当然除了这个家,这还有另外一个地方。现在想想,可能是自己的心,还不够狠吧!
抬手,运气灵力,将里面的门闩给抽开,轻轻的走了出去。进去后,在轻轻地将门闩上,并在门的内外,各贴了一张师父的符纸,因为自己布在上面的灵力结界越来越弱了。
此时的白牧只是想回来看看,并不想惊动这孤儿院的任何一个人,自从自己读大学以来,便离开了孤儿院,自食其力!已是四年没见到院长伯伯了,不知道现在的他怎么样了!
沿着熟悉的小道,轻轻的走去。停在门口,却没有进去。
“院长伯伯一定是睡了吧!”看到屋内一片漆黑,白牧小声的呢喃着,却是站在原地没有挪开脚步,只是隔着一层窗纱,死死地盯着里面,以至于身边站了个人都没察觉到。
久久,一道苍老的声音响起。
“你是白牧吗?”
闻声,白牧转过头,一脸疑惑。
“我是院长的远房大哥,来这也有一两年了!只是前段时间我回老家办点事情,所以你回孤儿院的时候,我也就没在这里。你才不认识我!”见眼前盯着自己的清俊少年,面带微笑的为眼前的人释疑。
眼前的人,说是院长的大哥,整个人看起来像是超出了院长十几岁,昏暗的灯光打在花白的头发间,是这个老人看起来不真实;枯黄的脸上布满着岁月的沧桑。

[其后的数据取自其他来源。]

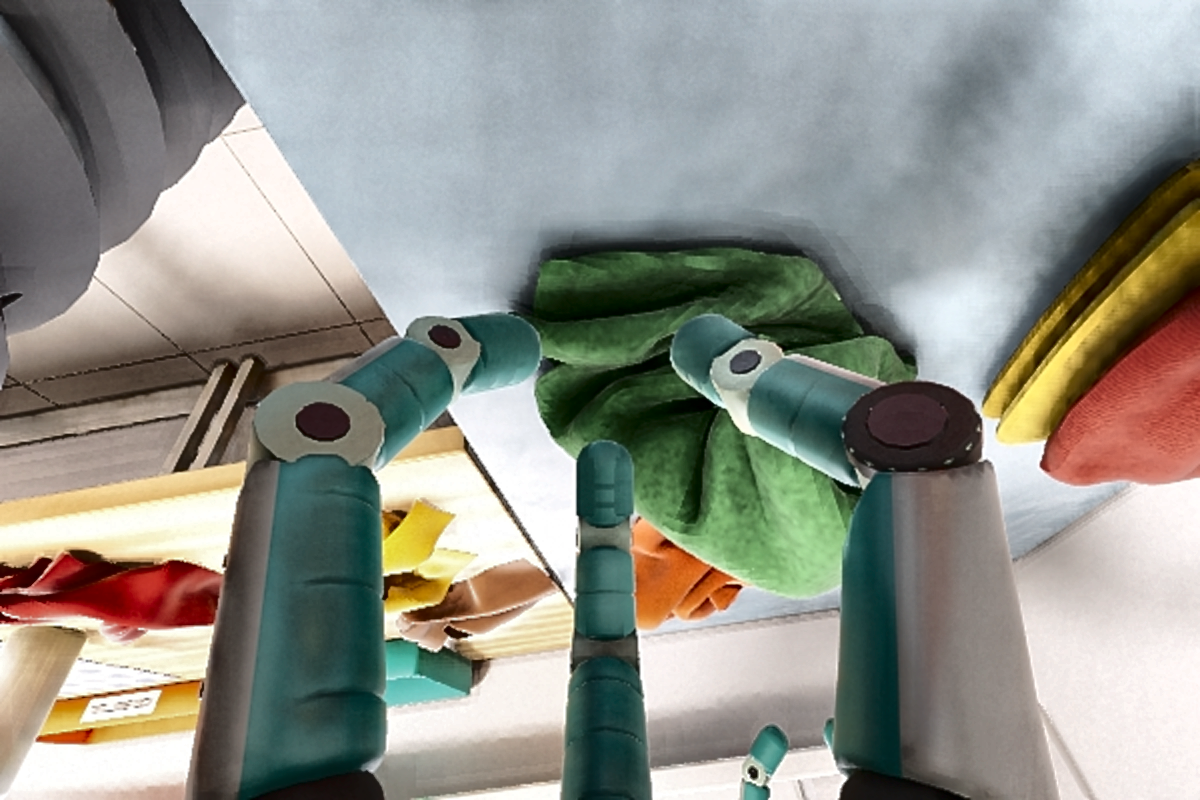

白牧小心的打量着这个眼中满是慈祥的老人,却不说话。心底却升起了不好的预感。
“孩子,进来再说吧!”老人叹了口气,将面前的门打开兀自踏了进去。
见他进的是院长伯伯的房间,心底的疑惑更深了。带着疑惑,默不作声的踏进这个熟悉的房间。
“坐吧!”
“院长伯伯呢?”看着这个屋子,早没了先前的生气,心底不好的感觉越来越浓。
“呵呵,你院长伯伯果然没白疼你!”说出来的话,竟带着一丝丝的苦涩。“也不枉他临死前还念叨你的名字!”

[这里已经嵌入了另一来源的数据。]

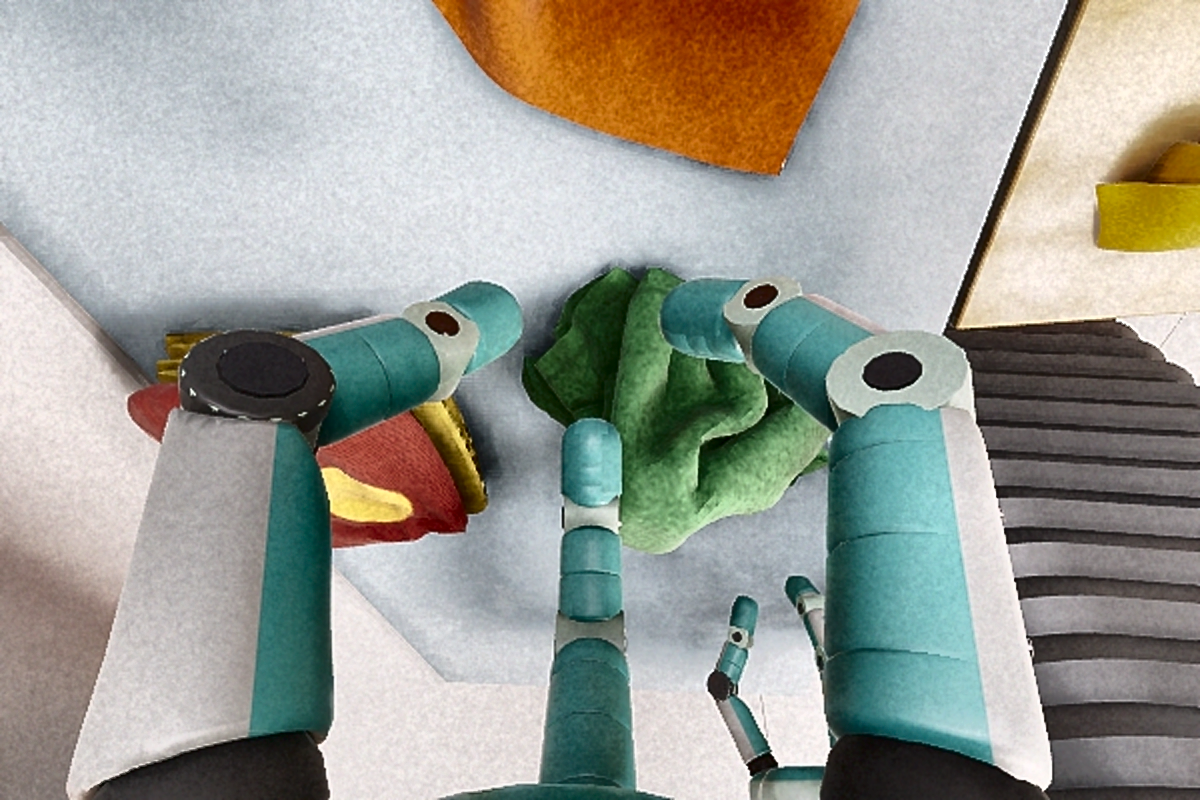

“什么?院长伯伯他……”白牧只觉脑中轰的一响,一股眩晕袭上脑门。
“是啊!”老人的眼睛盯着窗外,视线被拉得远远的,像是走进了回忆里面。“那日,怪尸集体进城,本以为孤儿院地处较偏断不会受那怪尸的影响,故此没有向孩子们过多地强调外面的安全问题。
前几日,我和老弟在院子里伺弄花草,表听得几个孩子的哭喊声,以为是小孩子之间闹了矛盾,老弟笑着便去处理,这样的小事对于多年处在孩子堆的表弟来说绝对是小菜一碟,所以自己便留在院子里继续摆弄这些东西……
几分钟过去了,还不见人回来,孩子的哭声更是越来越大。带着疑惑,急忙向外走去。此时的表弟正和着一个怪尸颤斗,鲜血顺着身上的牙齿印,爪印潺潺的留着。

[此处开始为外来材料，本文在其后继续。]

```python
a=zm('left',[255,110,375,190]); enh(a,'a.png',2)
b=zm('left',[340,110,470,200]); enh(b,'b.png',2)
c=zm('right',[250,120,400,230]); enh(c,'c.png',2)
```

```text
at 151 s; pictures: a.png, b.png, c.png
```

见得我出来,才撑起越发迷茫的眼睛盯着我,‘快带孩子进去’,我知道,被这东西咬过后也会变成怪尸,回过神来,抱起已经被吓傻了的孩子进了屋,把门死死的拴住。门缝中,表弟的眼神越发的迷茫,但嘴角摄着的笑却是那般的耀眼……”
“呵呵!”老人拭了把眼角滑落的泪水,笑得苦涩。
“在他念出你的名字时,凭空出现了一个面目狰狞的人,口里说着‘你到现在还这么关心他!’的话,然后便是冷眼看着老弟被那怪尸吸干,然后变成怪尸。
出乎我的意料,他居然没有继续进入这孤儿院进行屠杀,只是咬咬牙,恨恨的看着大门的方向便离开了!”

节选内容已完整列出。